Останься мы живы, я бы поведал историю о смелости, выносливости и стойкости моих товарищей, которая нашла бы отклик в сердце каждого англичанина. Эти черновые записки и наши мертвые тела должны рассказать вам о ней.
Скотт Фишер поднялся на вершину 10 мая около 15:40 и обнаружил там своего преданного друга и сирдара Лопсанга Джанбу, который его ожидал. Шерп достал свой радиопередатчик из пуховой куртки, вышел на связь с Ингрид Хант в базовом лагере, затем передал переговорное устройство Фишеру. «Мы все поднялись на вершину, — передал Фишер для Хант в базовый лагерь. — Боже, как я устал». Через несколько минут на вершину прибыл Макалу с двумя шерпами. Роб Холл тоже был там, нетерпеливо ожидая появления Дуга Хансена, в то время как поднимающиеся облака зловеще окутывали гребень вершины.
По утверждению Лопсанга, Фишер провел на вершине пятнадцать-двадцать минут, неоднократно жалуясь на плохое самочувствие, чего он, прирожденный стоик и проводник, не делал почти никогда. «Скотт сказал мне, что он слишком устал и к тому же болен и нуждается в лекарстве для желудка, — вспоминает шерп. — Я дал ему чаю, но он выпил лишь чуток, только полчашки. Тогда я сказал ему: „Скотт, прошу, идем скорее вниз“. И мы пошли».
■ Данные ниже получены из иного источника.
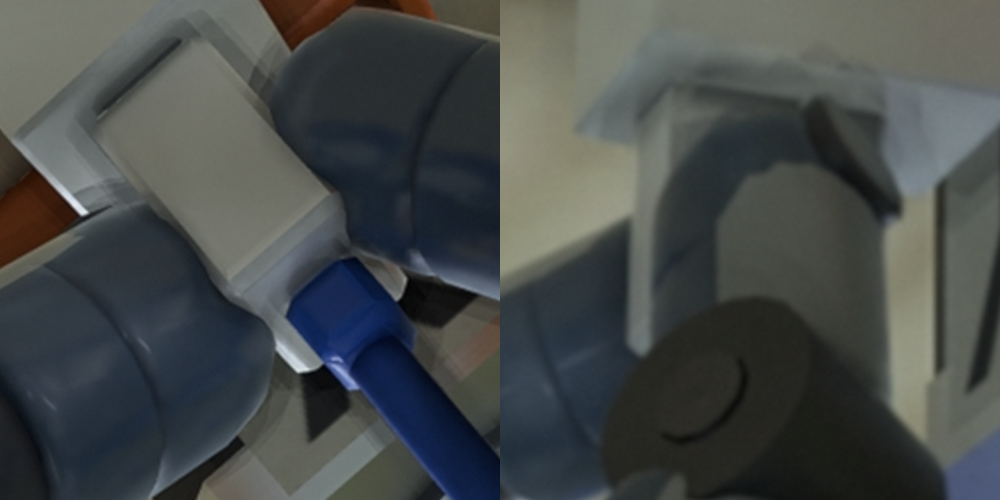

Фишер отправился вниз первым, около 15:55. Лопсанг объяснял, что хотя Скотт пользовался кислородной поддержкой во время всего восхождения, его третья канистра была наполнена больше чем на три четверти когда он уходил с вершины, но по какой-то причине он снял маску и перестал пользоваться кислородом.
Вскоре после того, как Фишер оставил вершину, ушел также и Го со своими шерпами, за ними отправился вниз и Лопсанг, оставив на вершине Холла, в одиночестве ожидавшего Хансена. Чуть позже, после того как Лопсанг начал спускаться, где-то около 16:00 наконец появился Хансен, мучительно и медленно перебираясь через последний выступ на гребне. Увидев Хансена, Холл поторопился вниз, чтобы его встретить.
Самое позднее время возвращения, назначенное Холлом, истекло два часа назад. Характеризуя этого проводника как консервативного, чрезвычайно методичного по натуре человека, многие его коллеги были поражены загадкой этой нехарактерной для Холла оплошности. Почему, удивлялись они, Роб не повернул Хансена назад раньше, сразу, как только стало ясно, что этот американский альпинист не успевал подняться на вершину до назначенного времени?